Une application délicate au cas des ordonnances de l’article 38
L’arrêt commenté montre quelles redoutables difficultés cette construction prétorienne a priori insusceptible de quelque critique que ce soit soulève dans le cas où, comme en l’espèce, le texte annulé « en tant que ne pas » est une ordonnance prise en vertu de l’article 38 de la Constitution.
Dans les conditions désormais prévues à l’article 61-1 de la Constitution, le Conseil d’Etat était invité à se prononcer sur la conformité à la Constitution des dispositions du I de l’article 4 de la loi du 24 février 2014 de ratification de l’ordonnance du 19 décembre 2012. Cet article se borne à disposer que : « L’ordonnance (…) est ratifiée ».Il ratifie donc entre autres l’article L 5125-34 du CSP qui fait partie intégrante de l’ordonnance ratifiée. Mais de quelle rédaction parle-t-on ? Quelle rédaction de l’article L 5125-34 du CSP le législateur a-t-il entendu ratifier ? S’agit-il de la rédaction originelle de l’article, ultérieurement annulée par le Conseil d’Etat ? C’est notamment ce que pourrait laisser penser le fait que le législateur a cru utile, après avoir ratifié l’ordonnance, de modifier expressément – pour l’avenir seulement – l’article L 5125-34 pour le mettre en conformité avec le dispositif de l’arrêt d’annulation du 17 juillet 2013. En effet, depuis le 26 février 2014, date d’entrée en vigueur de la loi du 24 février 2014, l’article L 5125-34 du CSP se lit comme suit : « Seuls peuvent faire l’objet de l’activité de commerce électronique les médicaments qui ne sont pas soumis à prescription obligatoire ». A la définition « en creux » des médicaments qui peuvent être vendus par internet retenue par le droit européen, le législateur français a préféré une définition positive. Il ne fait toutefois pas de doute que dans les deux cas les champs d’application sont désormais identiques.

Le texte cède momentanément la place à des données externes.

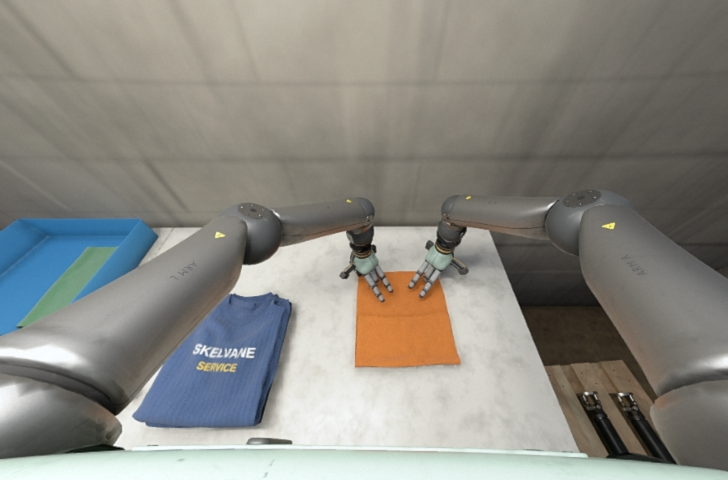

En dépit donc de ce solide argument de texte, la rédaction de l’article L 5125-34 du CSP ratifiée par la loi du 24 février 2014 serait-elle, au contraire, par application de la construction prétorienne rappelée ci-dessus, celle qui résulte de l’arrêt d’annulation du 17 juillet 2013 ?

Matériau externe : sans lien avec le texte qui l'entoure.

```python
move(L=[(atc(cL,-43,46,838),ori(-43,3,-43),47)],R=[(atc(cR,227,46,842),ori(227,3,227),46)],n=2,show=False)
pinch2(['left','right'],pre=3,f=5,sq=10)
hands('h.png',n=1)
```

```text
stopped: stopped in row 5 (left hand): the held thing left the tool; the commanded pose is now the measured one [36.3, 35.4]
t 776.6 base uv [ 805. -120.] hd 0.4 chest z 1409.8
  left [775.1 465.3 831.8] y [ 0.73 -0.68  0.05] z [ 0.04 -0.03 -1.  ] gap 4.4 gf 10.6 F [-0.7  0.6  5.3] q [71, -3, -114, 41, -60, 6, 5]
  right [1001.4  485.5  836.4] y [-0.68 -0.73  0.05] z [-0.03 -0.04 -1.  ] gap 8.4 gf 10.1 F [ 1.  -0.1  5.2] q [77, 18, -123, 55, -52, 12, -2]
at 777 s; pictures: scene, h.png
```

Amené donc à trancher entre ces deux interprétations, le Conseil d’Etat opte sans hésitation aucune pour la seconde. Il juge en effet que : « le I de l’article 4 de la loi du 24 février 2014 ratifie l’ordonnance du 19 décembre 2012 dans sa rédaction seule applicable de la date de son entrée en vigueur jusqu’au 25 février 2014, laquelle résulte de la décision du Conseil d’Etat, statuant au contentieux, du 17 juillet 2013 (…) ».
Cette solution présente certes deux principaux avantages : d’une part, en garantissant la continuité de la rédaction applicable depuis l’origine du texte, elle évite, sous une seule réserve qui sera examinée ci-dessous, tout risque d’incertitude juridique et écarte tout débat sur l’interprétation du texte applicable. D’autre part, et ainsi qu’il a été exposé ci-dessus, elle permet le maintien dans l’ordonnancement juridique d’un texte qui est, dès l’origine, conforme au droit de l’Union. C’est en ce sens qu’il faut probablement comprendre rétrospectivement l’un des motifs retenus par le juge des référés dans son ordonnance du 14 février 2013 ordonnant la suspension de l’exécution de l’article L 5125-34 du CSP. Rappelons, en effet, que, par une rédaction inédite, cette ordonnance retient « que l’intérêt public commande (….) que soient prises les mesures provisoires nécessaires pour faire cesser immédiatement l’atteinte aux droits conférés par l’ordre juridique de l’Union européenne ». Cette ordonnance constitue d’ailleurs l’un des apports majeurs du contentieux généré par la vente des médicaments par internet puisqu’il semble bien que, au 14 février 2013, aucun précédent n’existait ayant ordonné la suspension de l’exécution d’un acte administratif « en tant que ne pas ».